The most striking contrast in this group lies in how each GPU achieves its performance. The ASRock Radeon RX 9070 XT Taichi OC relies on an aggressive clock strategy: its base clock of 1870 MHz is modest, but it boosts all the way to 3100 MHz — a massive +1230 MHz swing. The MSI GeForce RTX 5080 Expert OC takes the opposite approach, running a tighter 2295–2715 MHz range with far more raw hardware underneath, including 10,752 shading units versus just 4,096 on the RX 9070 XT. This architectural difference is fundamental: AMD is squeezing more frequency out of fewer units, while NVIDIA deploys a much wider compute engine running at more conservative clocks.
In terms of raw throughput metrics, the picture is split. The RTX 5080 leads in floating-point performance at 58.38 TFLOPS versus 50.79 TFLOPS, and in texture throughput (912.2 GTexels/s vs 793.6 GTexels/s), both reflecting its sheer unit count.

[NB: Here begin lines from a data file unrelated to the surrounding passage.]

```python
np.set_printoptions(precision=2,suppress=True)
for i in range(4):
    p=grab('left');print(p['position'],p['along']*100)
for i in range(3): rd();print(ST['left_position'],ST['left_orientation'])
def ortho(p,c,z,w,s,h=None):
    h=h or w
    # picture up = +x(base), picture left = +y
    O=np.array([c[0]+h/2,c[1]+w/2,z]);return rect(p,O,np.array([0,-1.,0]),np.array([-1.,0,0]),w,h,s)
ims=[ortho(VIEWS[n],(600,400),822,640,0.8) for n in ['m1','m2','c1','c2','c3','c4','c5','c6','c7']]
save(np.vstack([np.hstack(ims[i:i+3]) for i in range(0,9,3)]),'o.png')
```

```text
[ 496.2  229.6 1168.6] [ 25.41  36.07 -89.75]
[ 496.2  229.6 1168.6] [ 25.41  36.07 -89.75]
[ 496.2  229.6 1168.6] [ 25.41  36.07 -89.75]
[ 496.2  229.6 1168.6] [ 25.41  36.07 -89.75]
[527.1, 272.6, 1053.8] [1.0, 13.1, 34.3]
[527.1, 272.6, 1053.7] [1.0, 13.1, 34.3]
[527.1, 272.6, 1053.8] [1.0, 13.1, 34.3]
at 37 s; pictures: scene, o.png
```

However, the RX 9070 XT counters with a notably higher pixel fill rate of 396.8 GPixel/s — versus 304.1 GPixel/s — driven by its 128 ROPs outpacing the RTX 5080's 112, combined with its higher peak clock. This gives the RX 9070 XT a real-world edge in pixel-bound scenarios such as high-resolution rasterization. Its memory clock of 2518 MHz also outpaces the RTX 5080's 1875 MHz, which can benefit memory-bandwidth-sensitive workloads.
Overall, neither card dominates universally across this group. The RTX 5080 Expert OC holds the edge in compute and texture throughput, making it better suited for workloads that scale with shader count — such as ray tracing, AI-accelerated rendering, and compute tasks. The RX 9070 XT Taichi OC has the advantage in pixel output and memory clock speed, which translates to competitive rasterization performance at high resolutions. The choice between them in this group comes down to workload: NVIDIA leads in raw FLOPS and texturing, while AMD punches back with superior fill rate and faster memory.